Задача Пирата/Осмо — установить контакт с Аденоидом. Положение стабилизировалось, Аденоид заграбастал весь Сент-Джеймс, никаких вам больше памятников архитектуры, правительственные конторы перебазированы, однако столь рассредоточены, что связь между ними весьма прерывиста — почтальонов на пути перехватывают туго-прыщавые сияюще-бежевые щупальца Аденоида, телеграфные провода готовы оборваться по малейшему его капризу. По утрам лорд Болторард Осмо, нацепив котелок и прихватив портфель, обязан свершать каждодневный демарш к Аденоиду. Это отнимает столько времени, что лорд почти забрасывает Новопазарский санджак, и Мининдел встревожен. В тридцатых о политическом равновесии еще пеклись всерьез, все дипломаты полегли с балканозом, шпионы с иностранными гибридными именами сновали по всем базам Оттоманского охвостья, кодированные сообщения на десятке славянских языков татуировались на голых верхних губах, где оперативники отращивали усы, кои сбривали затем лишь авторизованные офицеры-криптографы, а пластические хирурги Фирмы пересаживали кожу поверх… губы эти — палимпсест тайной плоти, исшрамленной и ненатурально белой, по которой все они друг друга узнавали.

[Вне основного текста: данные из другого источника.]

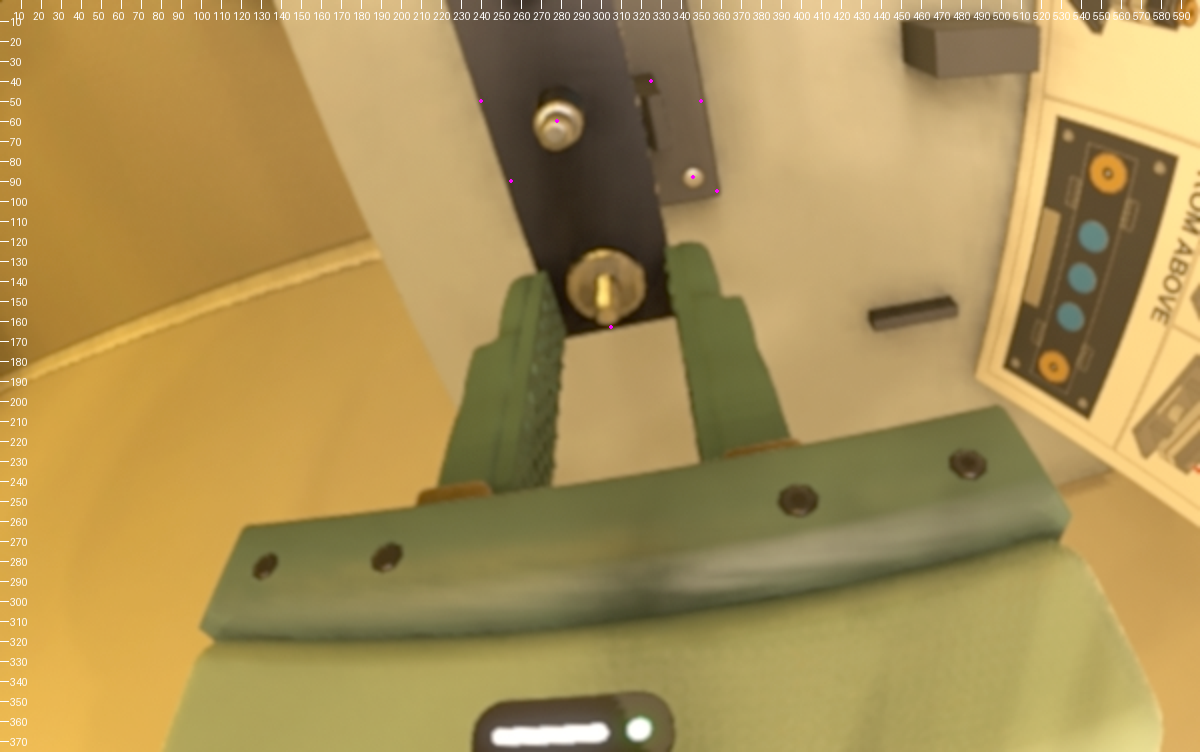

Так или иначе, Новопазар оставался croix mystique[3] на ладони Европы, и Мининдел решился в итоге обратиться в Фирму за помощью. Фирма знала, кому поручить.

2 ½ года Пират каждый день отправлялся с визитом к Сент-Джеймсскому Аденоиду. Чуть не сбрендил. Правда, исхитрился разработать пиджин, на котором им с Аденоидом удавалось общаться, но, увы, Пиратово назальное оснащение не позволяло четко артикулировать, и задача была убийственная. Они с Аденоидом шмыгали кто во что горазд, а алиенисты в черных пиджаках о семи пуговицах, почитатели доктора Фрейда, на которых Аденоиду явно было начихать, стояли на стремянках, прислоненных к тошнотворному сероватому боку, гребли новое чудо-снадобье кокаин, корытами посменно таскали белый порошок вверх по лестницам и размазывали его по пульсирующей гигантской железе, по микробным токсинам, что ужасно булькали в его криптах, — и притом совершенно безрезультатно (хотя кто знает, каково было Аденоиду, а?).

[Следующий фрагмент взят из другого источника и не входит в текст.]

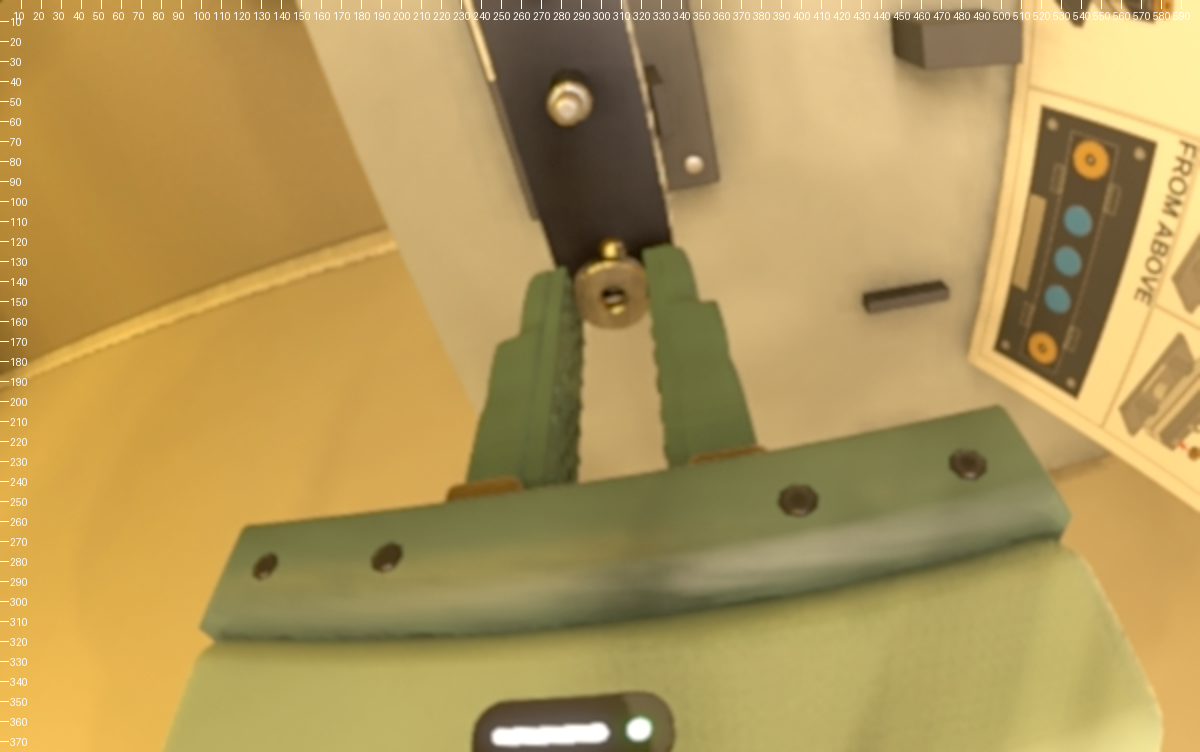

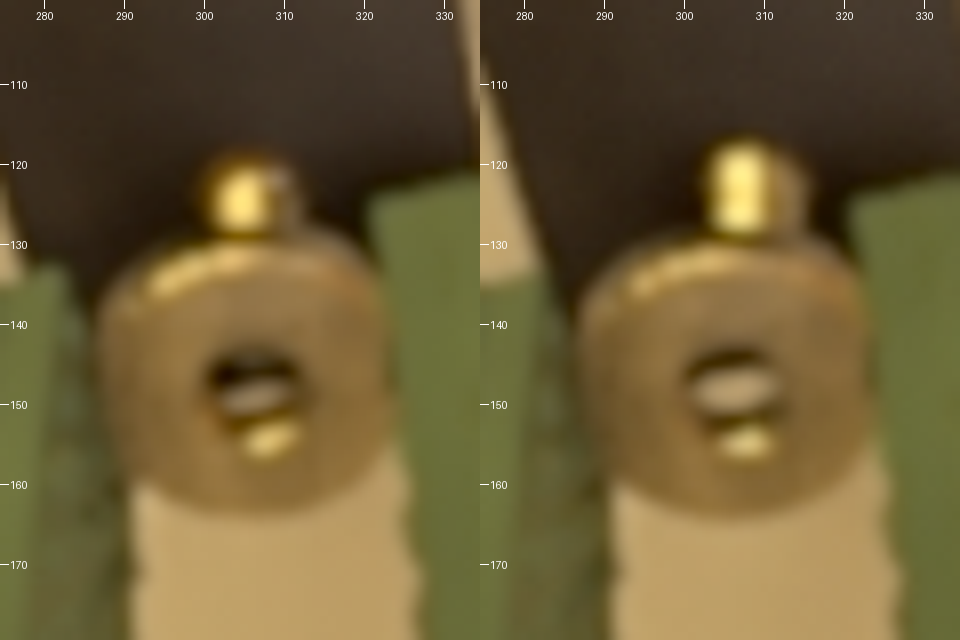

Однако лорд Болторард Осмо наконец смог целиком посвятить себя Новопазару. В начале 1939-го Осмо нашли в ванне пудинга из тапиоки в доме Некоей Виконтессы — лорд таинственно задохнулся. Кое-кто разглядел в этом руку Фирмы. Прошли месяцы, началась Вторая мировая война, прошли годы, из Новопазара — ни словечка. Пират Апереткин спас Европу от Балканского Армагеддона, о котором грезили старики, слабея в постелях пред величием оного, — хотя от Второй мировой, конечно, не спас. Но к тому времени Фирма дозволяла Пирату лишь крошечные гомеопатические дозы мира — в самый раз, чтоб не рухнули его бастионы, но не хватит, чтобы его отравить.

□□□□□□□

У Тедди Бомбажа — обеденный перерыв, только обед сегодня — бе-э, раскисший банановый сэндвич в вощанке, который Тедди уложил в стильный вещмешок из кенгуриной шкуры и уместил меж всяко-разных причиндалов — карликовой шпионской фотокамеры, баночки воска для усов, жестянки лакричных, ментоловых и перечных «Пастилок для пасторалей», солнечных очков в золотой оправе а-ля генерал Макартур, отпущенных по рецепту, парных щеток для волос, каждая — в форме пылающего меча ВЕГСЭВ[4], кои маменька заказала ему у «Гаррарда», а Бомбаж полагает изысканными.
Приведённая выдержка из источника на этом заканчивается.